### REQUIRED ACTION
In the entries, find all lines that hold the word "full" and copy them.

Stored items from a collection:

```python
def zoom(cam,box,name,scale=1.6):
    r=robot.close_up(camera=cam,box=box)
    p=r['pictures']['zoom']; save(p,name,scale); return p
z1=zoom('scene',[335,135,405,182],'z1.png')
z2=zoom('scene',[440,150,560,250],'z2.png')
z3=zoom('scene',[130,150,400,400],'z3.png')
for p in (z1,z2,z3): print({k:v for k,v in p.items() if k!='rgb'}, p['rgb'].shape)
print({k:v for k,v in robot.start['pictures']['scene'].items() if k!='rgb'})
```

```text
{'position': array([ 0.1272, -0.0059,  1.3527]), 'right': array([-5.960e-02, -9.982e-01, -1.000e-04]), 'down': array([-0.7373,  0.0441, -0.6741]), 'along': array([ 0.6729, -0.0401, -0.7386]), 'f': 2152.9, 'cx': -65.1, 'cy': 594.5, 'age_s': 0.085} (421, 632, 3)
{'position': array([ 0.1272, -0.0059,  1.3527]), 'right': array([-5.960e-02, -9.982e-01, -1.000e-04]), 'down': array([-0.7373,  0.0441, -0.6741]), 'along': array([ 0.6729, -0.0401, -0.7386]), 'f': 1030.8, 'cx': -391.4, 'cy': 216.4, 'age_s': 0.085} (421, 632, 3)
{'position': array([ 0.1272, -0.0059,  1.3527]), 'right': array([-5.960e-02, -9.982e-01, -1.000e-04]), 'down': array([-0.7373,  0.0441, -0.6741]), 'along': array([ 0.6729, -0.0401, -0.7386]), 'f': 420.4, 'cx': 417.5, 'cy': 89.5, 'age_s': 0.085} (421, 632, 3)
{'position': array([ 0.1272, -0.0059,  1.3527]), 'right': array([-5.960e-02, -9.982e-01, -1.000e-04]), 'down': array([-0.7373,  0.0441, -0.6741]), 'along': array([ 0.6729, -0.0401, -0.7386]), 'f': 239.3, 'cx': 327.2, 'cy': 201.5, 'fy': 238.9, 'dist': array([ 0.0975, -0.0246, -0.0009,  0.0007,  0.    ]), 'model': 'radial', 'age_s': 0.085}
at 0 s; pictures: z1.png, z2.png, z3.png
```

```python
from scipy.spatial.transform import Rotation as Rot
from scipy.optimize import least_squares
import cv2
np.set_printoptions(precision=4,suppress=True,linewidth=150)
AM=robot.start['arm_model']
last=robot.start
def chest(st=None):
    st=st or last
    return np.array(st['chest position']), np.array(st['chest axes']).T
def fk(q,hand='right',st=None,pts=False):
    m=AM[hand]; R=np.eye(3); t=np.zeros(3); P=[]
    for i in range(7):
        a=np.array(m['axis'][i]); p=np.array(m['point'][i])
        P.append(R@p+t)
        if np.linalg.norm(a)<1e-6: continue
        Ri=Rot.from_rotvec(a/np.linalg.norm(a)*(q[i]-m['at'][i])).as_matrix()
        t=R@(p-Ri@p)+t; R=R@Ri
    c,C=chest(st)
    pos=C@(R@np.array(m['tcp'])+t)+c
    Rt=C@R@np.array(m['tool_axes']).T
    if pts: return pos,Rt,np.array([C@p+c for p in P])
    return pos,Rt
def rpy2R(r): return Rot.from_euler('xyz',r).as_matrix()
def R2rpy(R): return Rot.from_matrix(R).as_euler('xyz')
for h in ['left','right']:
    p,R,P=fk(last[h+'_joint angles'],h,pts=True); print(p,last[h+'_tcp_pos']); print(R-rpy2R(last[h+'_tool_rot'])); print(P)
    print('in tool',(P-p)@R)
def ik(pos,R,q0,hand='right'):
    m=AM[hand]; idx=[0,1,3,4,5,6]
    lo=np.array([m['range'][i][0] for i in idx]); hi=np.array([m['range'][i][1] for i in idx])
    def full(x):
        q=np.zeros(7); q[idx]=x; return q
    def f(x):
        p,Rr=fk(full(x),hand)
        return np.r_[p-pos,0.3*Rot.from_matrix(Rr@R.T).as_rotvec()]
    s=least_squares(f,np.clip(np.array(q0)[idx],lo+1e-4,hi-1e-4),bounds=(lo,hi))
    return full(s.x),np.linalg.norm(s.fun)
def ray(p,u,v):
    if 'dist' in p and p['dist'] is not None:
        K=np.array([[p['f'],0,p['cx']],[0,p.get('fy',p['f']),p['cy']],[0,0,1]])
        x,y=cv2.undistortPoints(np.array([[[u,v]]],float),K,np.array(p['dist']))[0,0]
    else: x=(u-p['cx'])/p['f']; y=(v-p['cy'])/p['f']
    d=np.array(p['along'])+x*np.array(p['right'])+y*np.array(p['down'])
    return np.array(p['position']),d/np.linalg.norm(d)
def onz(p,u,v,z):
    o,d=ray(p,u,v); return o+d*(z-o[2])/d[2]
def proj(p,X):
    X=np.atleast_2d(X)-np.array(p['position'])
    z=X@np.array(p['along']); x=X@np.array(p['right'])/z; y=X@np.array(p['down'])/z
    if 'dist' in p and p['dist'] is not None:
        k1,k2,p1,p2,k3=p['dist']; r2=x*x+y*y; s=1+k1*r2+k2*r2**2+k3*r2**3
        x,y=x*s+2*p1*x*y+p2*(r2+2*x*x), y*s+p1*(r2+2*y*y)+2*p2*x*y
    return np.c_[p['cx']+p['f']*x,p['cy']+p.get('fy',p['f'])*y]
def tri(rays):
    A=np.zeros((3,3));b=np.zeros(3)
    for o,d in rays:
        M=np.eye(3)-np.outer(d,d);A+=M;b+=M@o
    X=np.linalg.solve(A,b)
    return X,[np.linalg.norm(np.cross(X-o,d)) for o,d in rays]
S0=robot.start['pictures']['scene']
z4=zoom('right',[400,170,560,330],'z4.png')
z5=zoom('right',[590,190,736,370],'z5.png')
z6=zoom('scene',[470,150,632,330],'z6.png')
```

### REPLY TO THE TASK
    def full(x):
        p,Rr=fk(full(x),hand)
    return full(s.x),np.linalg.norm(s.fun)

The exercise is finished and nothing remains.